With the post-holiday plethora of free and reduced price ebooks and a generous gift card, I lost my head completely and took fliers on a lot of new authors. As a result, I am now working my way through 18 pages of unread titles, quite a few by first-time novelists. Many of these, unfortunately, are not quite ready for prime time, but I was astonished and gratified at the quality of a few first efforts and hope for many more books from these new voices.

Blood & Ashes: The Debut Oscar Jade Thriller! is a wonderful retro noir set in Miami just days after the beginning of the Second World War. Oscar Jade is a tough wise-cracking PI who has been declined for military service because of a club foot, despite his excellent martial skills and police background. He lives in a rented room over a seedy beachfront bar operated by his friend and sometime sidekick Claude. The period descriptions of Miami and its society, both topside and bilge, contribute quite a bit to the campy charm of this maiden voyage by author Mark Loeffelholz.

When a pretty young wife comes to Oscar for protection after finding a large insurance policy that her increasingly estranged husband has purchased on her life without her knowledge, things start to get ugly fast and he finds himself in the middle of a shooting war between two competing Mafia families. Major mayhem, dirty cops, gorgeous broads, and a fine set of double-crosses keep the story moving at a breathless pace, although Oscar's survival in the face of many bloody roughing-ups strained my credibility a bit––even after rereading Georgette's post on suspension of disbelief last week.

There are a number of interesting hints about Oscar's past that left me quite curious. Fortunately, Loeffelholz has a sequel, tentatively entitled Storm Maker, in the works for release later this year. If you enjoy a good old-fashioned tough-talking thriller, give Blood & Ashes a look. It is available in both paperback and electronic format.

Pygmalion and Galatea. Cinderella and her prince. Henry Higgins and Eliza Doolittle in My Fair Lady. Did you ever wonder how "happily ever after" worked out for these completely made-over partners of controlling and perfectionist men? Rachel Abbott addresses one such pairing in Only the Innocent.

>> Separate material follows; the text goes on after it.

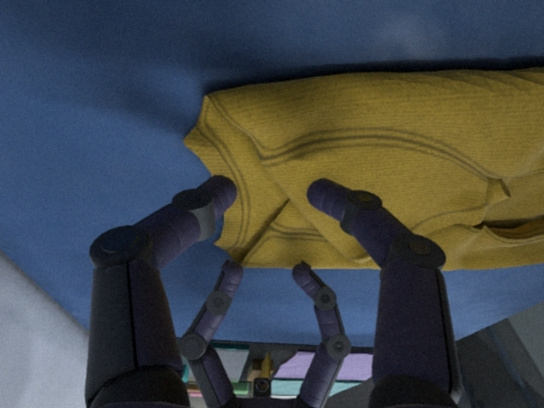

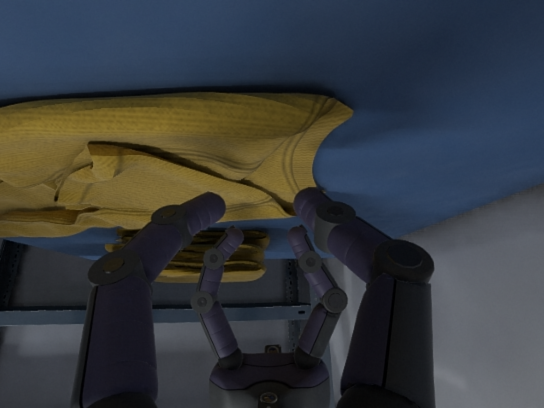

When TV documentary producer Laura Kennedy met noted philanthropist Sir Hugo Fletcher at an awards dinner, she was overwhelmed by his sophistication and obvious interest. He carefully groomed and trained her to fit into his upper class lifestyle before marrying her, and scrupulously refused to have sex with her before the wedding. But the book doesn't open here. It opens with the spectacular and carefully staged murder of Sir Hugo in what can only be described as sexually embarrassing circumstances. Emotionally fragile Laura returns from a vacation abroad to find hordes of eager reporters camped on her doorstep, the police having missed meeting her flight at the airport with the news.

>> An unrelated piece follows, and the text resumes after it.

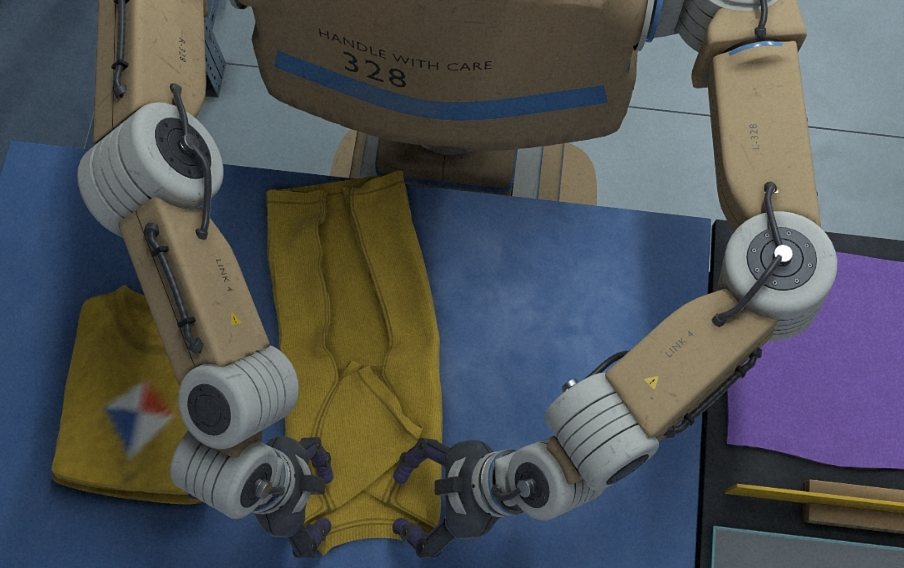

This first novel drags a bit in spots, but does a good––if thoroughly creepy––job of describing the complete breakdown of self-confidence that can be achieved at the hands of a subtly manipulative partner. Laura's back story is told through letters that she wrote, but never sent, to her best friend and sister-in-law Imogen, estranged for years through an unconscionable dirty trick on Hugo's part. I got mental whiplash going back and forth so many times deciding which of the several women with excellent motives might have taken justice into their own hands.

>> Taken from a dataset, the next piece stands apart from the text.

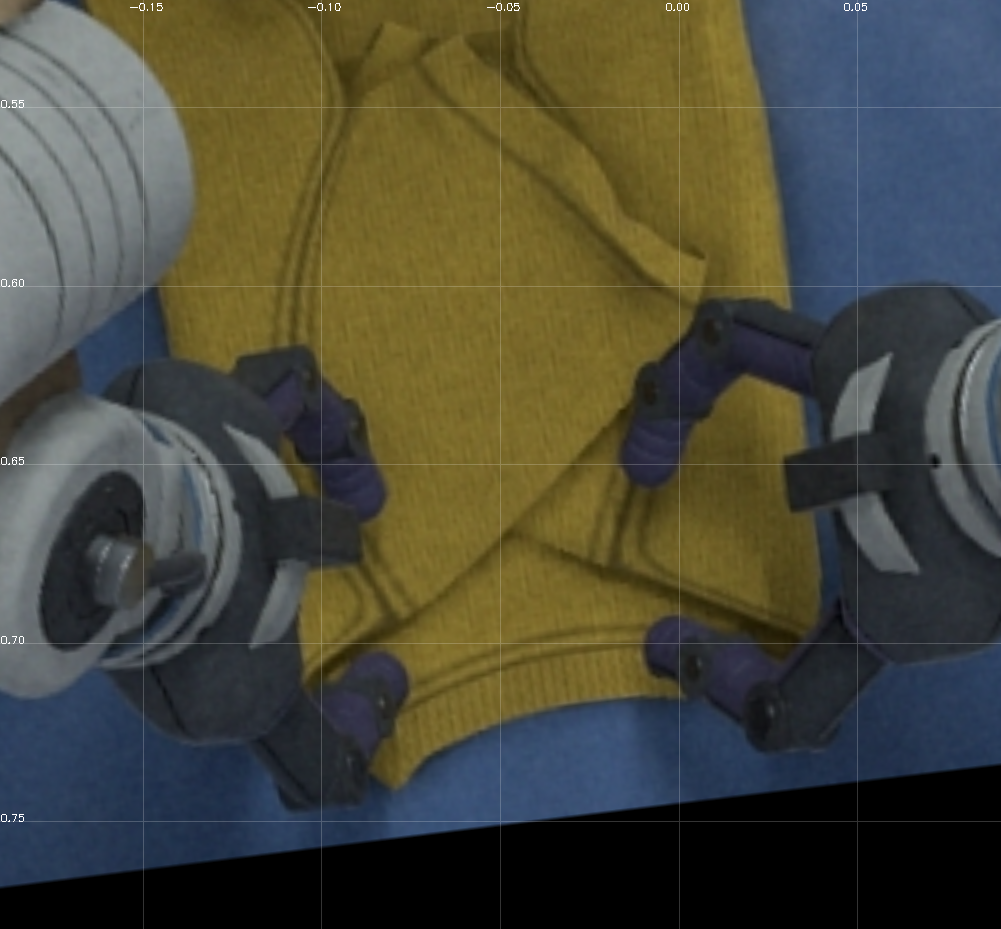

As of this date, Only the Innocent is available only in electronic format. I look forward to more of the author's complex, well-written stories.

In Cast the First Stone, author Rebbie MacInyre's Trini Bates is a young widow struggling to survive in depression-era Colorado. She is also a dowser, using rod or pendulum to find water and missing objects or people for her neighbors, several of whom consider her a witch. When her brother Parnell's bootlegging partner goes missing after a very public argument between the partners, Sheriff George Mallis can't wait to arrest Parn, against whom he apparently has quite a grudge. Deputy Roy Eastman, an old friend, persuades Trini to dowse for Merle––or his body––to help clear Parn.

With a map and her antique pendulum, Trini locates Merle's body in an area that had been searched previously. Far from clearing Parn, her discovery of Merle's murdered body and the subsequent discovery of the weapon in Parn's woodpile give the sheriff ample reason to hold her brother for trial.

When Deputy Roy lets Trini visit her baby brother against the Sheriff's specific and illegal instructions, Roy is summarily fired––no light matter during the Depression. Parn is terrified; sure that the venomous Sheriff will manufacture an opportunity to report him "shot while attempting to escape" before the circuit judge arrives for the trial.

Since Merle's delicate adolescent daughter and mentally deficient son are now orphaned and living alone until distant relatives arrive, Trini moves in to take care of them. This also gives her an opportunity to find another reason for, and perpetrator of, Merle's murder. Someone ransacks the house while they are out, making Trini sure there is more to the murder than the sheriff's apparently watertight case indicates.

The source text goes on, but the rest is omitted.